Warto wspomnieć, że Autor ma talent do lekkiego i ciekawego snucia opowieści. Książkę czyta się z przyjemnością (może za wyjątkiem niekiedy bardzo obszernych cytatów — przytoczone w całości orzeczenie o psychice Ludwika II Bawarskiego mocno mnie wynudziło). Największe wrażenie wywarł na mnie pierwszy rozdział, poświęcony Wielkiej Trójce z Jałty. Faceci, którzy tam kreślili po mapach i decydowali o kształcie przyszłego świata, nie byli zdrowi...
Treść pozostałych rozdziałów również potrafi skłonić do refleksji. Jak często losy narodów w ogromnym i zwykle niedostrzeganym stopniu zależą od przypadkowych ludzi? Ani z rządzącej dynastii, ani wybranych demokratycznie? Bywa, że i nawet do zawodu lekarza słabo przygotowanych... A może nie tylko od lekarzy? W końcu wybory w USA przeważnie wygrywa ten wyższy. Jak wielki jest wpływ rzeczników, wizażystek, piarowców...?
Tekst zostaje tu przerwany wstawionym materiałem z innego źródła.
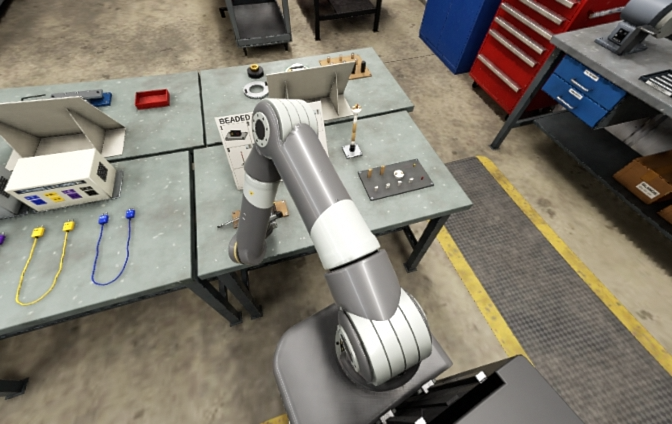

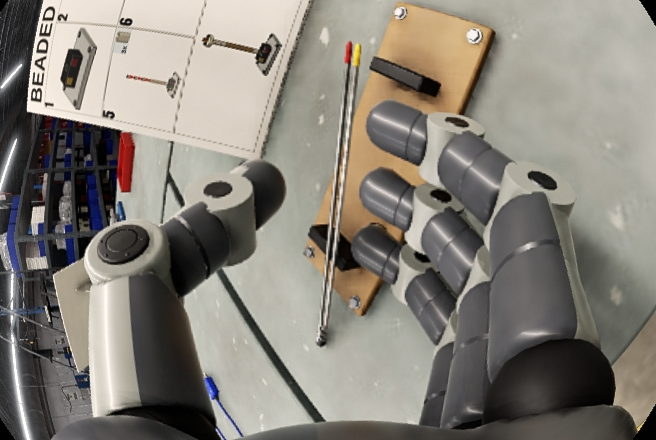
Z wpadek, rzuciło mi się w oczy zamieszanie na stronie 161:
Jeśli dokładnie prześledzimy życie cesarza Marka Aureliusza, zobaczymy wyraźnie, jak bardzo go sobie Platon zawłaszczył, jak go skarykaturował, ponaginał — istny Reader's Digest.
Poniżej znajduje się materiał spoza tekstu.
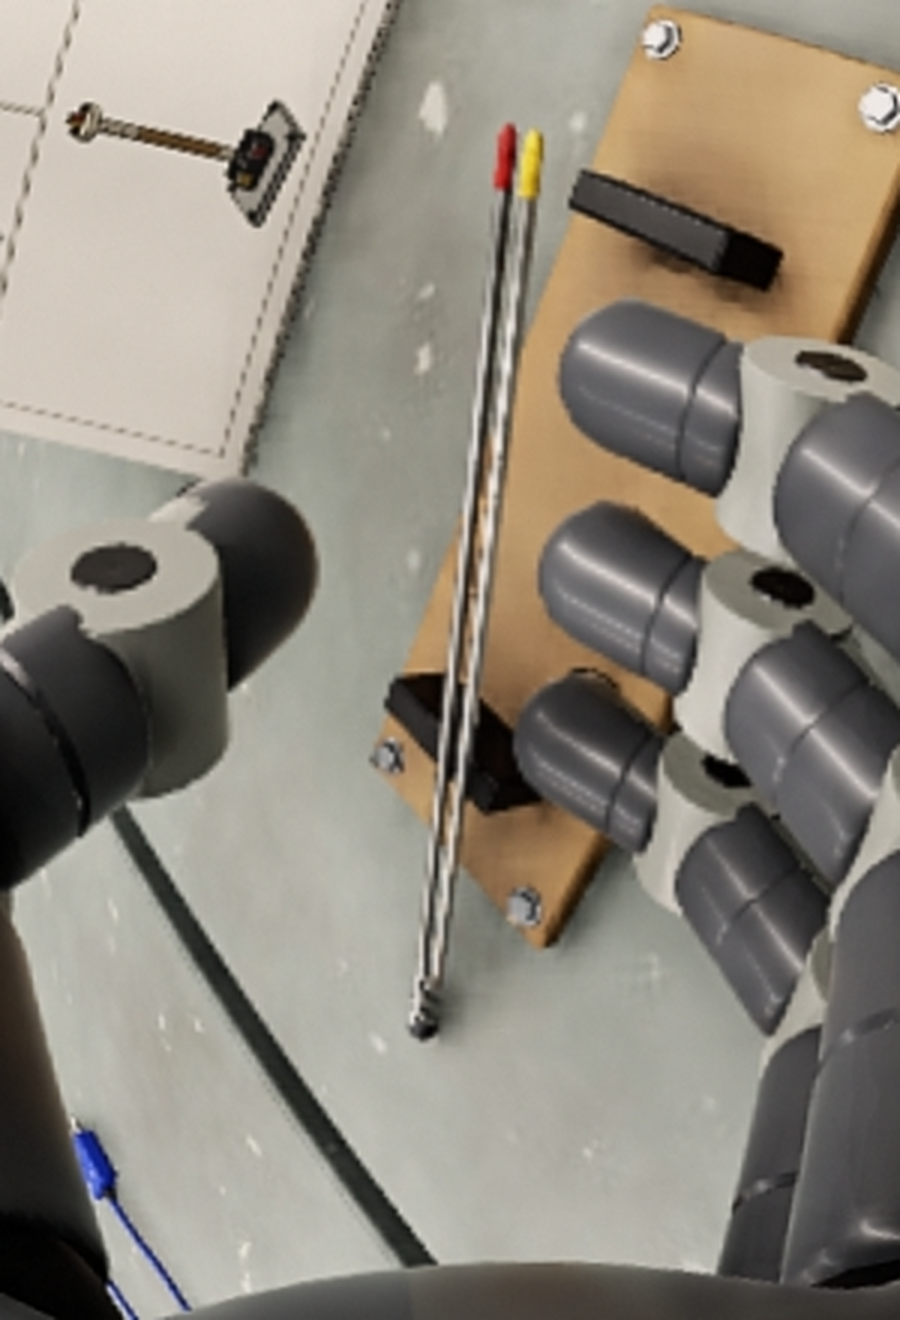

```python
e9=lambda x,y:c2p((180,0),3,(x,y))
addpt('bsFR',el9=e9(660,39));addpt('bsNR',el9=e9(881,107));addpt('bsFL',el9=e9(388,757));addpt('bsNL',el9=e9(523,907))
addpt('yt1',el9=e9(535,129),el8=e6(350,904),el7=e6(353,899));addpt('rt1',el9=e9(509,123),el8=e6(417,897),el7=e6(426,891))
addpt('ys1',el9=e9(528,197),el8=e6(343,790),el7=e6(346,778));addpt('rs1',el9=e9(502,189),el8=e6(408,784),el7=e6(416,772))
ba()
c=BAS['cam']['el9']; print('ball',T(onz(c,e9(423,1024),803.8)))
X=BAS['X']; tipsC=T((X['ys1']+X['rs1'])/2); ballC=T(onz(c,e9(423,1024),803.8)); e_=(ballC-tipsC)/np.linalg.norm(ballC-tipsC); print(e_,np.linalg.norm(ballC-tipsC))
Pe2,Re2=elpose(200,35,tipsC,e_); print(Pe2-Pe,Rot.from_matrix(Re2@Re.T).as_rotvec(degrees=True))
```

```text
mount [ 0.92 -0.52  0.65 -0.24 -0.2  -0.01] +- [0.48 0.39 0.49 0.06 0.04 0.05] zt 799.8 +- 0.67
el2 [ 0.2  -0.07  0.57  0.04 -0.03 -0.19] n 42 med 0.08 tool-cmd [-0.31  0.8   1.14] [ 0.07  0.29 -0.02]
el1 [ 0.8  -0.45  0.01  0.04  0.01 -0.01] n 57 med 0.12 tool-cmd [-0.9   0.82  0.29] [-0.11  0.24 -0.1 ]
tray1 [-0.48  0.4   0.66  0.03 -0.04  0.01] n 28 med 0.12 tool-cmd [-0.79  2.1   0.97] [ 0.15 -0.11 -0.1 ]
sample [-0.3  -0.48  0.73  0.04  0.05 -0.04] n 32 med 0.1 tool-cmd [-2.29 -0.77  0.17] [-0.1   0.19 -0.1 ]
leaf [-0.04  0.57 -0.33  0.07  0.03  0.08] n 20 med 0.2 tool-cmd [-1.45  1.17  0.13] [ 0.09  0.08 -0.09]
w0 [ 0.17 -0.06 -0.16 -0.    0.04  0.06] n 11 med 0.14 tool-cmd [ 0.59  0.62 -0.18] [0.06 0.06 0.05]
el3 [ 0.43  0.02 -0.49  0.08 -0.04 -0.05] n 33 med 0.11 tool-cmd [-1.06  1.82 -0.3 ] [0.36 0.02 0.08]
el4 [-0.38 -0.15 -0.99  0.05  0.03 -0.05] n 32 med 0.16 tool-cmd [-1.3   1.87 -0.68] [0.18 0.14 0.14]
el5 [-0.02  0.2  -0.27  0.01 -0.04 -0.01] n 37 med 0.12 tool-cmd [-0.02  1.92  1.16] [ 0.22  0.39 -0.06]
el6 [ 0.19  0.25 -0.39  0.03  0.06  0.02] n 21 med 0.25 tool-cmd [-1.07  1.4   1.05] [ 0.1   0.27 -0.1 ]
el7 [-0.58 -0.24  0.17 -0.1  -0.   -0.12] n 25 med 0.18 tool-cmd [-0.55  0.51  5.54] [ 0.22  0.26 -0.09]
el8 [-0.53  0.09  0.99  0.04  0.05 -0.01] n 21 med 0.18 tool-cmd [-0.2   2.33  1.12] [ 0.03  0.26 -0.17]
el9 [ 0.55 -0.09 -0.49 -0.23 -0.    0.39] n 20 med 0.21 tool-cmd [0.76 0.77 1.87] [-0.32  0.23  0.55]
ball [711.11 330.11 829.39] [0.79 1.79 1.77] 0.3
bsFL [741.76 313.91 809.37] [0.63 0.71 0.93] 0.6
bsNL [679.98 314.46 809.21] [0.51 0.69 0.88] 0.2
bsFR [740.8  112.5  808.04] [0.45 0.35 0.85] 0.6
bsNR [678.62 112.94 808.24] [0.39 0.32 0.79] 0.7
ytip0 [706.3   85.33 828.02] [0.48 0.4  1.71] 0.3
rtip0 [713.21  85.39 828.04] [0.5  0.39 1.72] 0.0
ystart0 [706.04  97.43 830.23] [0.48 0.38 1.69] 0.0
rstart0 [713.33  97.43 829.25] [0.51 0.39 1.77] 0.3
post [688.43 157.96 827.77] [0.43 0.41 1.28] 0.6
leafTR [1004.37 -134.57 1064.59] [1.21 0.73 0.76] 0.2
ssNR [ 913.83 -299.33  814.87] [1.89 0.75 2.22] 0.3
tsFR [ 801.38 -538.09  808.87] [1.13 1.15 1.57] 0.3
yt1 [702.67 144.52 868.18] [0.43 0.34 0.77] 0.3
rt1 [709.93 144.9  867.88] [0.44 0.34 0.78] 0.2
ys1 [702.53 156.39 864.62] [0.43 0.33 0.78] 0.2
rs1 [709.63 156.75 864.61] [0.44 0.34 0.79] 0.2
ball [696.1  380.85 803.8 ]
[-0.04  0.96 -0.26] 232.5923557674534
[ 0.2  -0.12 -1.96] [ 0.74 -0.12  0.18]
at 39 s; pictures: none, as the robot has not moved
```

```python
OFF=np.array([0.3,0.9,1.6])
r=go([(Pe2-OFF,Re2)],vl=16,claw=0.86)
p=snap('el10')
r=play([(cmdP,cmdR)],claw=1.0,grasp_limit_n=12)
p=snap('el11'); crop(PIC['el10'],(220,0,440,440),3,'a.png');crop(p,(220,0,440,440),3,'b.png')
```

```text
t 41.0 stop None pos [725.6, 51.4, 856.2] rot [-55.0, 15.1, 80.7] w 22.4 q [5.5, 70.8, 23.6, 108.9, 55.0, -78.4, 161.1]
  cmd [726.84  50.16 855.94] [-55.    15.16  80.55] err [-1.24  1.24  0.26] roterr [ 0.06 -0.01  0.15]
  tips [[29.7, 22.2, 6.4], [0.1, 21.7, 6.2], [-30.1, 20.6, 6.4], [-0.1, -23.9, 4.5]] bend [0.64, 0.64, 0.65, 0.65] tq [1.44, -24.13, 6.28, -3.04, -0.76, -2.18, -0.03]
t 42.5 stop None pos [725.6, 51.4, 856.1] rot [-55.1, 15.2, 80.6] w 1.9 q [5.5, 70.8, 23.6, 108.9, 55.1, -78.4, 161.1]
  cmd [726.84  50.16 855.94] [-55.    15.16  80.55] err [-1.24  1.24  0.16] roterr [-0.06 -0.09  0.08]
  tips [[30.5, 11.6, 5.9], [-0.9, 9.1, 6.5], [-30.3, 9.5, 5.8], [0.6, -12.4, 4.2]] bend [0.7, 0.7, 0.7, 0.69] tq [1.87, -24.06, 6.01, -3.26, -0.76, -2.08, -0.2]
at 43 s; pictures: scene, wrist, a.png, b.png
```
Hmmm. Jestem święcie przekonana, że Platon żył w V i IV wieku p.n.e., a Marek Aureliusz — w drugim naszej ery, więc... Idei opętania przez ducha Platona nie rozpatruję. Ale może to złośliwy chochlik coś namieszał i miało być odwrotnie.
Język poprawny, słownictwo... Hmmm, w częściach pisanych przez Vandenberga przystępne, spokojnie można zrozumieć przekaz bez konieczności podejmowania studiów medycznych. Gorzej z nieszczęsnymi cytatami z lekarzy — tam roi się od żargonu, od nazw lekarstw, które nic mi nie mówiły... No, ale oni w końcu nie pisali dzienników ani oficjalnych dokumentów z myślą o popularyzowaniu nauki.